Mendorong Transaksi Non-Tunai, Pelatihan QRIS Dorong Pelaku Usaha Adaptif terhadap Pembayaran Digital
Pelatihan QRIS digelar untuk mendorong pelaku usaha beradaptasi dengan sistem pembayaran digital non-tunai. Melalui pemahaman dan praktik langsung penggunaan QRIS, peserta dibekali keterampilan transaksi digital yang aman, praktis, dan efisien guna meningkatkan kualitas layanan usaha.
Perkembangan sistem pembayaran digital menuntut pelaku usaha untuk semakin adaptif terhadap teknologi. Menjawab kebutuhan tersebut, Pelatihan QRIS digelar pada Senin, 26 Januari 2026 sebagai upaya meningkatkan pemahaman peserta terhadap penggunaan metode pembayaran non-tunai.

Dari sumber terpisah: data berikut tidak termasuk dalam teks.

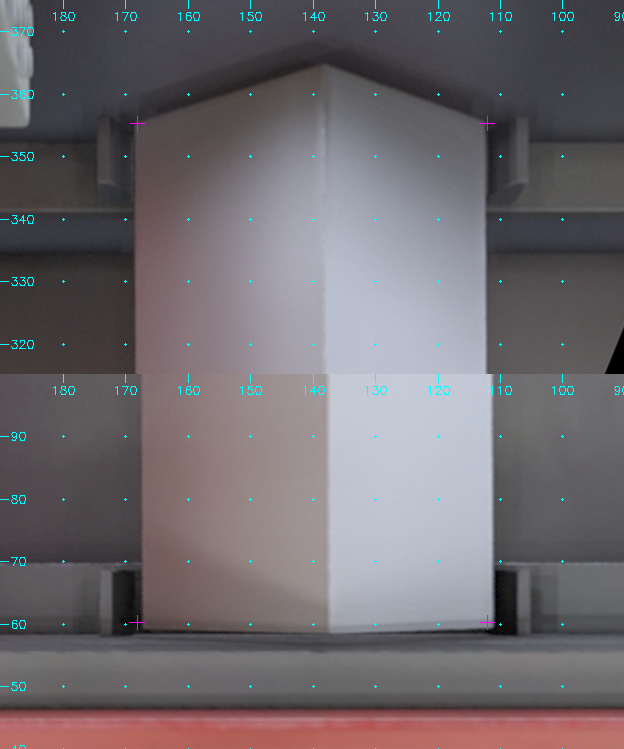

Pelatihan yang berlangsung pada pukul 13.00 hingga 14.00 WIB ini diikuti oleh peserta dari Warkop Digital Poncokusumo bersama Tim Warkop Digital.
Kegiatan diawali dengan pembukaan dan doa bersama sebagai bentuk kesiapan peserta sebelum mengikuti rangkaian pelatihan.

Dalam sesi penyampaian materi, mentor pelatihan, Bapak Ugram, menjelaskan pengertian Quick Response Code Indonesian Standard (QRIS) serta manfaat penggunaannya sebagai metode pembayaran digital. Peserta juga diajak memahami peran QRIS dalam mendukung transaksi non-tunai yang lebih praktis, aman, dan efisien bagi pelaku usaha.
Tidak hanya sebatas teori, pelatihan ini juga dilengkapi dengan praktik langsung penggunaan QRIS. Peserta juga mempelajari proses transaksi, cara melakukan pengecekan pembayaran, serta tata cara penggunaan QRIS yang benar dan aman.
Pendekatan praktis ini membantu peserta memahami penerapan QRIS secara langsung dalam kegiatan usaha sehari-hari.
Pada akhir sesi pelatihan, pemateri membagikan kisah nyata terkait berbagai permasalahan yang kerap terjadi dalam penggunaan QRIS, beserta solusi penanganan yang dapat diterapkan. Diskusi berlangsung interaktif dan memberikan ruang bagi peserta
untuk menyampaikan pengalaman maupun kendala yang dihadapi.
Melalui pelatihan ini, peserta diharapkan mampu mengimplementasikan QRIS secara optimal dalam kegiatan usaha dan menambah pemahaman yang baik mengenai pembayaran digital, serta meningkatkan kualitas layanan kepada konsumen.